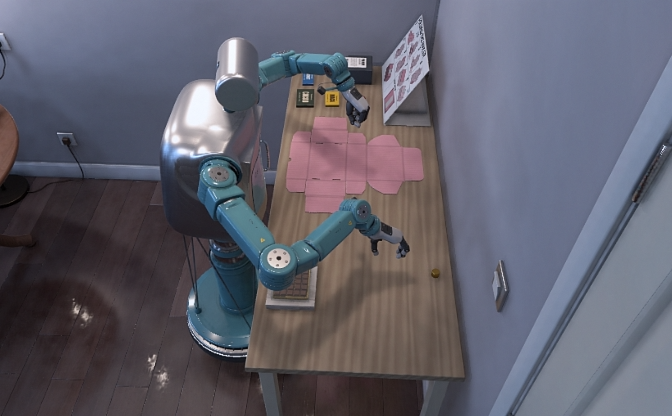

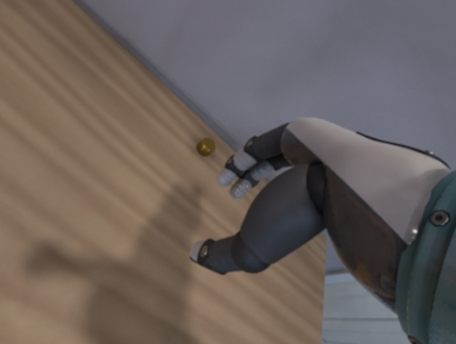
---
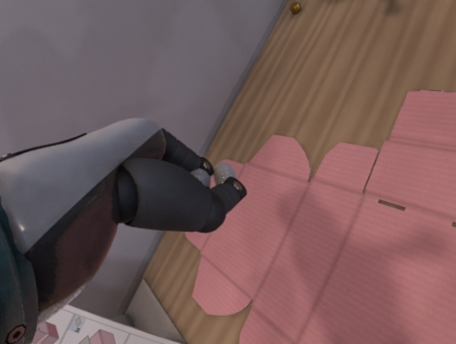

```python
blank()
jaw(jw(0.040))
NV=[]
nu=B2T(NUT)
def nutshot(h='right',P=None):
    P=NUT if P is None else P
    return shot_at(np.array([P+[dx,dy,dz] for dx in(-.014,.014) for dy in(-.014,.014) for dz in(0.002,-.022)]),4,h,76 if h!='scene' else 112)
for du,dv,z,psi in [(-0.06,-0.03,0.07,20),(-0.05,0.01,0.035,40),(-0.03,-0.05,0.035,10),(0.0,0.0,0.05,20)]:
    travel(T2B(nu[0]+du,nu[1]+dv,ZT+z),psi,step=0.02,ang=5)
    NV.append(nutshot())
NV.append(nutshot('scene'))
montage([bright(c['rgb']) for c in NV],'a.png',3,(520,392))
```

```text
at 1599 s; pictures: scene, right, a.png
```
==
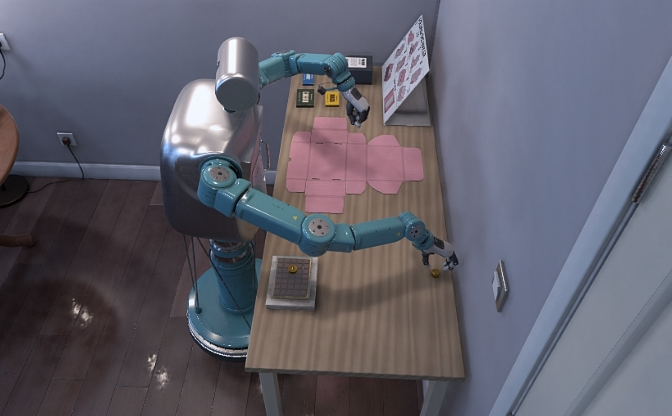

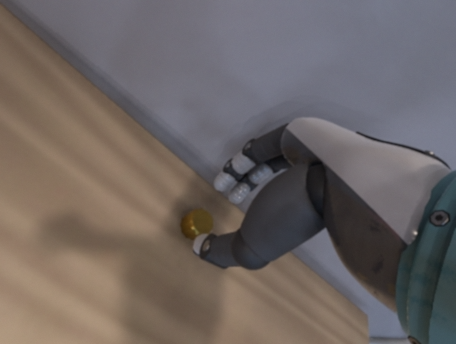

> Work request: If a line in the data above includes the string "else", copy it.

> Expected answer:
    P=NUT if P is None else P
    return shot_at(np.array([P+[dx,dy,dz] for dx in(-.014,.014) for dy in(-.014,.014) for dz in(0.002,-.022)]),4,h,76 if h!='scene' else 112)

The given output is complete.